Here Plaintiff's affidavit reads in pertinent part, "In reviewing [J.S.'] jail records, he is reported to have been placed in the WRAP [restraint device] on at least nine occasions. From those records, I have determined that a number of those would have been recorded by video surveillance, based upon where they occurred at the jail." Dkt. No. 59-11 at 4. Plaintiff goes on to describe five such incidents. Id. at 4-5. Plaintiff does not assert that he was aware of these incidents or that he reported them to Walton prior to the termination of his employment with RCSO. Id. Accordingly, the Court cannot conclude that Plaintiff's affidavit includes statements that conflict with his prior filings and sworn statement, or that the affidavit was submitted in bad faith or solely for delay.

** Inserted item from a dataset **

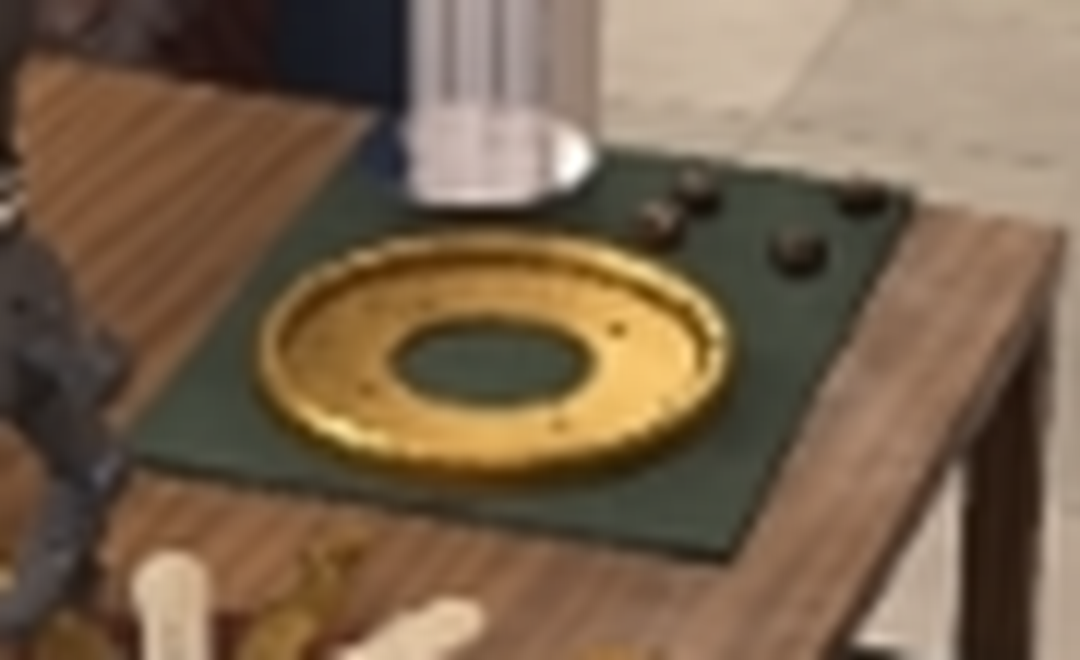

The Court does have concern about how Plaintiff's affidavit and the references to the additional incidents involving inmate J.S. are used in Plaintiff's responses to Defendants' motion for summary judgment and motion to strike. In his response to Defendants' motion for summary judgment, Plaintiff made a number of new allegations regarding incidents involving inmate J.S. and the WRAP restraint device. Dkt. No. 59 at 13-16. For the first time, Plaintiff claimed to have complained about the use of force and the use of the WRAP restraint on J.S. on a number of occasions, including one incident that resulted in J.S. being transported for outside medical attention. Id. at 15, 22. In his response to Defendants' motion to strike, Plaintiff claims that his "knowledge of [J.S.]'s medical history coupled with the repeated use of force through the WRAP were part of and informed Plaintiff's report on [J.S.] to Defendants." Dkt. No. 78 at 4. These new assertions reflect a shift in Plaintiff's theory of the case and are inconsistent with Plaintiff's prior assertions regarding the one incident involving J.S. reported up Plaintiff's chain of command and with the record evidence in this case. Dkt. No. 22 at 2-3; Dkt. No. 53 at 11; Dkt. No. 59 at 15-16, 39-54; Dkt. No. 59-2 at 16-17; Dkt. No. 59-15 at 11, 25, 28, 35. Had these assertions been made expressly in Plaintiff's affidavit, the relief requested by Defendants might be appropriate. However, because Plaintiff does not expressly claim to have reported the additional incidents involving J.S. in his affidavit, the Court cannot conclude that the affidavit was submitted in bad faith. Dkt. 59 at 15; Dkt. No. 59-15 at 39-54. That being said, counsel is advised to be careful in making statements to the Court in their briefing which are not supported by the evidentiary material to which they cite.
IT IS THEREFORE ORDERED that Defendants' Motion for Summary Judgment [Dkt. No. 53] is GRANTED.
IT IS FURTHER ORDERED that Defendants' Motion to Strike Sham Affidavit of Nathan Sappington and to Impose Rule 56(h) Sanctions, filed by Defendants Rogers County Board of County Commissioners and Scott Walton [Dkt. No. 69], is DENIED.
Dated this 18th day of November 2020.